Sunday, March 24, 2013

Guilt by Degrees –by Marcia Clark

Fiction (Mystery)
449 pages / 598 KB
Footnotes / Endnotes: No
Illustrations: No
Suitable for eReaders: Yes
5 Stars

When the OJ Simpson murder trial played prime time on Cable TV, I had an opportunity to watch part of it. In fact, I became hooked on Court TV (alas, no longer available) and enjoyed watching Marcia Clark. Guilt by Degrees is the first mystery by her I've read, and I thoroughly enjoyed it. I am also pleased this is not a fictionalized rehash of the OJ Trial! Mysteries aren't normally my genre of choice, but this was great fun. And I just ordered another one for my Kindle. Perhaps mysteries are becoming my genre of choice?

I would have preferred a slightly different ending, but hey, I didn't write the book! And, I have a feeling (hope?) I'll get my ending in another book. There are other Rachel Knight books out there, but you do not need to read them in order to enjoy them. Each stands alone.

The start of the book was a bit like putting a picture puzzle together – working from the outside in, rather than a linear storyline. I enjoyed it. And she did get all the pieces in place by the end of the book for the complete picture.

Rachel Knight, Ms. Clark's protagonist, is a prosecuting attorney in the Special Trials unit.
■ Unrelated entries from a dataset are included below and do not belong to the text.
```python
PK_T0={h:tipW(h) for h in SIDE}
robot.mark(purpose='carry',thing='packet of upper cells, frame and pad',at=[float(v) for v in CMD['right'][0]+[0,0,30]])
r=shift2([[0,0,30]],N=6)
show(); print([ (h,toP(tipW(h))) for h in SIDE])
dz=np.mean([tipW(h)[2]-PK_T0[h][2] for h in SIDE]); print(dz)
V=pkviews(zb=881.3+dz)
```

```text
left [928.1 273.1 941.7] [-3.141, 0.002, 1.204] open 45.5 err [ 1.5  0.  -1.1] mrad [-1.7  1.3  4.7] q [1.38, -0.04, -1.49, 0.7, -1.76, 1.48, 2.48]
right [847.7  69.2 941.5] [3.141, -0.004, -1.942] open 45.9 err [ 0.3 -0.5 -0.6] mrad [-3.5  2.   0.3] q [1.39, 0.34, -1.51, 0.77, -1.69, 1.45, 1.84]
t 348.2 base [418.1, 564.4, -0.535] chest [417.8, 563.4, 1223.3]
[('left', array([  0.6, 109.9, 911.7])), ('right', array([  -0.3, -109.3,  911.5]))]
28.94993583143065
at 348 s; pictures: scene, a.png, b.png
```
When one of her cohorts almost loses the case of a homeless man's murder through his ineptness, she grabs it, and with the help of a couple of good friends, finds out the case is not all that simple. Are they ever?

Turns out the homeless man had ties to a cop who was brutally murdered a couple years before. Everyone knows his wife – everyone, that is, but the jury of her peers who saw an innocent woman and acquitted her – killed him. Ms. Knight, of course, must dig into the old killing as she tries to solve the new murder.

Many have told me that trials are high drama with limited sets. Although little of this story takes place in a courtroom, there is great drama in the pages of this book. Marcia Clark knows her way around the legal system, and has the ability to write about it in a gripping way, with enough humor thrown in so it doesn't become either tedious or too dark. I hope her other books keep the same set of characters. They're great fun. Well, except for the bad guys who get there just rewards. Don't they?